Beyond the transept, delimited by the iconostasis, the area of the eastern
arm is occupied by the presbytery in the centre and, at the sides, by
the chapels of St. Peter to the north and St. Clement to the south.
At the bottom of the presbytery, abutting the apse, there is an altar
on a platform once raised by five steps, for deposition of the Most Holy.
The transept extremities close with a rectilinear wall. To the north they
take in the walls of the St. Isadore and Mascoli chapels, and to the south
those of access to the Ducal Palace. On the west and north sides the church
is surrounded by a narthex in which, at the southern end, there was the
"sea gate", now occupied by the chapel of cardinal Giovambattista Zen.
The main entrance is from the West facade. To right and left are the
St. Clement and St. Peter entrances. At the northern end of the façade,
the St. Alipius entrance. In the northern arm the Door of Flowers is also
closed with a bronze gate.
The church is accessed from the narthex by means of four doors: the central
one, the St. Clement and the St. Peter, in correspondence to the chapels
of the same name and, to the north the Door of the Virgin or of St. John.
The baptistery, built on the southern frontage at the limit of the sea
gate, between the gate and an ancient corner-tower, features two cupolas
and a vault connecting it to the structures of the Zen chapel. The tower,
of uncertain function and transformed with the creation of the third St.
Mark's, is connected internally to the church and to the walls of the
building incorporated into the head of the south transept. Today it houses
the Treasure and the Sanctuary with the relics.

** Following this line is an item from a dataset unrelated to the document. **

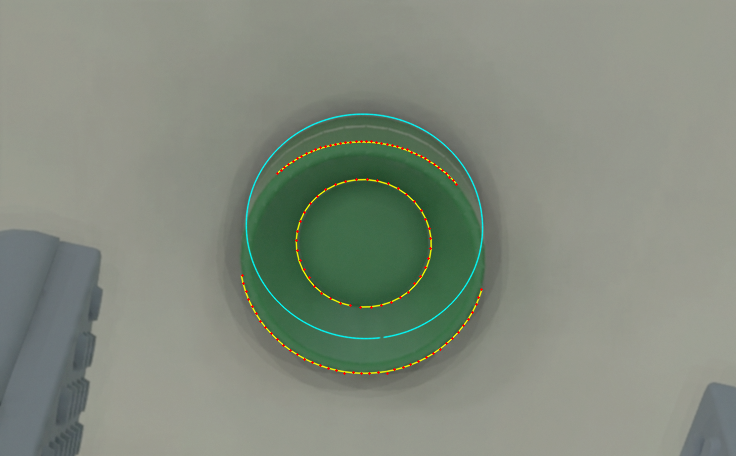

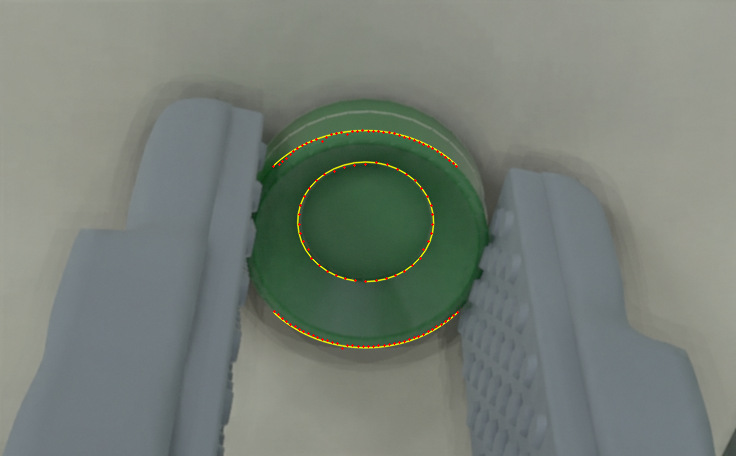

Access to the sacristy, enlarged at the end of the 15th century, is from
the presbytery and St. Peter's chapel. Adjacent to the sacristy there
is the 15th century church of St. Theodore.

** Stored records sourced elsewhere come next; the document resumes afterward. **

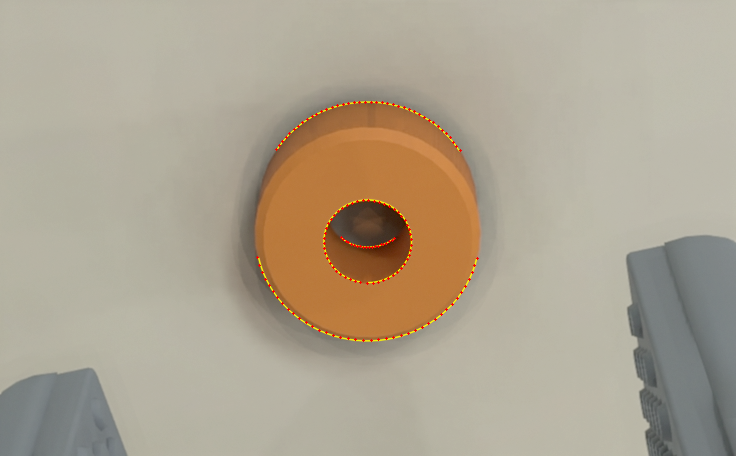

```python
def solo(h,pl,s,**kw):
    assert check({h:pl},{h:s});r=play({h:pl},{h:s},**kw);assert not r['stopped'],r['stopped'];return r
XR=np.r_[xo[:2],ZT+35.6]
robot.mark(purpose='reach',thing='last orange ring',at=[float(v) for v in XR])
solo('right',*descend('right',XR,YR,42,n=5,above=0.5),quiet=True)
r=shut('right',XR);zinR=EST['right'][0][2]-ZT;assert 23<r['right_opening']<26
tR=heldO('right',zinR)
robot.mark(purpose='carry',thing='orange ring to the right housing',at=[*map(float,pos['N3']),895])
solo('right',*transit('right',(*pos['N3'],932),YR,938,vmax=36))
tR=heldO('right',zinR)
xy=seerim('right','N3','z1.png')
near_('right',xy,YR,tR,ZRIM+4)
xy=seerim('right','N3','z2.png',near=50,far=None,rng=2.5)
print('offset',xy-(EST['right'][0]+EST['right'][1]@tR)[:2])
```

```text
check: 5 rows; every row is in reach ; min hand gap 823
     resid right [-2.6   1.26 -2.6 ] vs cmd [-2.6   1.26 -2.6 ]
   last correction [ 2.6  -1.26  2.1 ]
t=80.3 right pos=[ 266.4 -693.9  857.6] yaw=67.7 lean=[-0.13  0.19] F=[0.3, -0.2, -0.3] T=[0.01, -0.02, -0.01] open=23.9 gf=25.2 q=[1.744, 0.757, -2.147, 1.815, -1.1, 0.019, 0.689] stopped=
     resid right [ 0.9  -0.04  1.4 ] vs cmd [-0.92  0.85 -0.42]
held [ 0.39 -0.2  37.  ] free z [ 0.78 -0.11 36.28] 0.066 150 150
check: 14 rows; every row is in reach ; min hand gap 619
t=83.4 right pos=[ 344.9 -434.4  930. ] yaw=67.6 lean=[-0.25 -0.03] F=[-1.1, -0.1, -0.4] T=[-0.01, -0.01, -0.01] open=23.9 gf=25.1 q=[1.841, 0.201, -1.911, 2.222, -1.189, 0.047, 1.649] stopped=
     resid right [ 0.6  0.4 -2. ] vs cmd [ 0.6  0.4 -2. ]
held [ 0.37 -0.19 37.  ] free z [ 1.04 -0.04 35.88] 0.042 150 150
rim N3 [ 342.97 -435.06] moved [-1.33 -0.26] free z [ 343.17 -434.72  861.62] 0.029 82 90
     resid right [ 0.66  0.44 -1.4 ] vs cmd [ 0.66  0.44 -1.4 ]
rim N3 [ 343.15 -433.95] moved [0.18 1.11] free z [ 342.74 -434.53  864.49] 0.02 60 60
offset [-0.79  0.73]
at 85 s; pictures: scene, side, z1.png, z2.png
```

The nave and two aisle crypt with apse is beneath the presbytery and
the side chapels. In the nave, beneath the high altar, there is the ancient
chapel where the evangelist's remains were kept. The crypt has an intersecting
barrel-vault ceiling supported by small columns. To the west of the crypt,
an area known as the "retro-crypt " contains the tombs of all the patriarchs
of Venice since 1807.
Two areas of the church may be defined: the ducal area in the south transept,
closely connected with the palace by passages and windows at various levels,
and the St. Mark's primicerius' and priests' area in the north transept,
linked to their respective lodgings.
The height and size of the buildings around the church reduced the amount
of light reaching the latter, so at the beginning of the 15th century
the Serenissima decided to create two great openings: the window of the
horses on the façade and the rosette in the south transept overlooking
the doge's palace.
The cupolas - the Ascension in the centre, the Prophets over the presbytery,
the Pentecost over the nave, the St. John over the north arm and the St.
Leonard over the south arms of the transept consist of half-spheres in
masonry standing on great support vaults covered by wooden ones of larger
size topped with a small cupola bearing a gilded cosmic cross.